A retrospective review was performed for 300 consecutive pediatric patients who underwent suboccipital craniectomy and C1 laminectomy for Chiari decompression performed by a single surgeon over a 15-year period. Clinical, radiographic, and IONM data were collected. Radiographic measurements of the skull base morphological abnormalities, including clival angle, Chamberlain's line, and Grabb-Oakes line, were compared between patients with and without true IONM signal changes.
A total of 291 cases were included, with an age range of 6 months to 19 years. Among 291 cases, somatosensory evoked potentials (SSEPs) were monitored in 291, motor evoked potentials (MEPs) in 209, cranial nerve spontaneous electromyography (sEMG) in 290, and brainstem auditory evoked potentials (BAEPs) in 110. Sensitivity, specificity, positive predictive value, and negative predictive value, respectively, were as follows: 1.00, 1.00, 1.00, and 1.00 for SSEPs; 1.00, 0.99, 0.67, and 1.00 for MEPs; 0.00, 0.88, 0.00, and 1.00 for sEMG; and not appliable, 1.00, not applicable, and 1.00 for BAEPs. Six patients had true IONM signal changes. These patients had radiographic evidence of more severe concomitant craniocervical instability and basilar invagination, with steeper clival angles (124° vs 146°, p = 0.02) and larger Grabb-Oakes lines (10.1 mm vs 6.7 mm, p = 0.02), when compared with the patients without any true IONM changes.
Intraoperative neuromonitoring may be best utilized for patients who show radiographic features of abnormal skull base morphology, defined as a clival angle < 135° or Grabb-Oakes line > 9 mm. When IONM is employed, SSEP and MEP monitoring are the most useful modalities.
针对有症状的 Chiari I 畸形的手术治疗包括颅颈交界区的减压。由于靠近关键的脑干结构,一些机构在术中使用术中神经监测(IONM)来进行安全减压。然而,IONM 增加了手术的时间和成本,并且尚未确定对患者的益处。鉴于手术实践的多样性,关于何时使用 IONM 以及哪种方式最有帮助,尚无循证护理标准。本研究的目的是回顾一位外科医生在 IONM 方面的经验,以确定在儿科 Chiari I 减压术中常规使用的各种 IONM 方式的敏感性、特异性和预测值;检查患者、临床和影像学特征与 IONM 警报之间的关联;并获得有关这些方式在手术过程中改善患者结局的有用数据。
对 300 例连续接受同种术式治疗的儿童患者进行回顾性研究,这些患者均由同一位外科医生进行了枕下颅骨切除术和 C1 椎板切除术治疗 Chiari 减压,该研究进行了 15 年。收集了临床、影像学和 IONM 数据。比较了有和无真正 IONM 信号改变的患者的颅底形态异常的影像学测量值,包括斜坡角、Chamberlain 线和 Grabb-Oakes 线。

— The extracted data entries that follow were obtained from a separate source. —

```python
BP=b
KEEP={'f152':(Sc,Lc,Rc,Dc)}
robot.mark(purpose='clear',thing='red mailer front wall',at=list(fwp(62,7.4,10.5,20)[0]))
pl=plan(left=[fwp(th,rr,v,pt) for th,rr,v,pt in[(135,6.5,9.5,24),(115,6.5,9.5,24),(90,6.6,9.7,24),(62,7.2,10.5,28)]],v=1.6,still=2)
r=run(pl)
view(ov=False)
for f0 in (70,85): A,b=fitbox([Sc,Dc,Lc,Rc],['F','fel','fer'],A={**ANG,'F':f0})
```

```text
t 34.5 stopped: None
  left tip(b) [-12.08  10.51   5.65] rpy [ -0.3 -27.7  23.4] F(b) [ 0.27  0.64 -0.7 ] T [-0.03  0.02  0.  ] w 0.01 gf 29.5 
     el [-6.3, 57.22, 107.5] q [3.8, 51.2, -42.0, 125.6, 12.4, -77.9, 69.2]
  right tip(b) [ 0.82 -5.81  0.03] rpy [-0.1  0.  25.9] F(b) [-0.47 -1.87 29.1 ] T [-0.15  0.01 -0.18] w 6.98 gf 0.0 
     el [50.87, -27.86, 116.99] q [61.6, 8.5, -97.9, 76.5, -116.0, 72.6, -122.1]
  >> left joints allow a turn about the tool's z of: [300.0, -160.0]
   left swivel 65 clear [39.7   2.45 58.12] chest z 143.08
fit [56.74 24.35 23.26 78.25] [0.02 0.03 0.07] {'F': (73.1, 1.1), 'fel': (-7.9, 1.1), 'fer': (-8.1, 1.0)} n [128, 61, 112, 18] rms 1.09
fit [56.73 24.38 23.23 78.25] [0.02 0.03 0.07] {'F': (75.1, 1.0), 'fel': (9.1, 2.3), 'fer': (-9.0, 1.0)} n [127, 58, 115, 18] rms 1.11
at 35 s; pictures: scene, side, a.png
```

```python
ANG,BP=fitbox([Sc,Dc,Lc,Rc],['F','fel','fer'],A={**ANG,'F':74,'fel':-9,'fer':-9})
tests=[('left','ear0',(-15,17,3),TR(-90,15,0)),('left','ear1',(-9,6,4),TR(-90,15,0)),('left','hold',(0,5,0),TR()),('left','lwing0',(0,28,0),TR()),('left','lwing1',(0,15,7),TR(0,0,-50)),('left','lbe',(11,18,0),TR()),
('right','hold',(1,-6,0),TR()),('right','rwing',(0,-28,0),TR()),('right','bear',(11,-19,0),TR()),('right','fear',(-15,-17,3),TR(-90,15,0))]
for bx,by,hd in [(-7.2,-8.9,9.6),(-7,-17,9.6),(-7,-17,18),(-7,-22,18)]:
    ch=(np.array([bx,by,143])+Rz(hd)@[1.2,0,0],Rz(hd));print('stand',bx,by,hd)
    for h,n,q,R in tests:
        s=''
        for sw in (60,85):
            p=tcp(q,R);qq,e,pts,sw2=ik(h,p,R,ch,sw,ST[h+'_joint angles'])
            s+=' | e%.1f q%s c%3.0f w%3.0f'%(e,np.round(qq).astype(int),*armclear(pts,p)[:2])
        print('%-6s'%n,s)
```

共纳入 291 例病例,年龄范围为 6 个月至 19 岁。在 291 例患者中,监测体感诱发电位(SSEP)291 例,运动诱发电位(MEP)209 例,颅神经自发性肌电图(sEMG)290 例,脑干听觉诱发电位(BAEP)110 例。SSEP 的敏感性、特异性、阳性预测值和阴性预测值分别为 1.00、1.00、1.00 和 1.00;MEP 的敏感性、特异性、阳性预测值和阴性预测值分别为 1.00、0.99、0.67 和 1.00;sEMG 的敏感性、特异性、阳性预测值和阴性预测值分别为 0.00、0.88、0.00 和 1.00;BAEP 的敏感性、特异性、阳性预测值和阴性预测值分别为不适用、1.00、不适用和 1.00。6 例患者出现真正的 IONM 信号改变。这些患者的影像学证据显示存在更严重的并发颅颈交界区不稳定和颅底凹陷,其斜坡角更陡峭(124°比 146°,p = 0.02),Grabb-Oakes 线更大(10.1 毫米比 6.7 毫米,p = 0.02),与无任何真正 IONM 改变的患者相比。
术中神经监测可能最适用于具有异常颅底形态影像学特征的患者,定义为斜坡角<135°或 Grabb-Oakes 线>9mm。当使用 IONM 时,SSEP 和 MEP 监测是最有用的方式。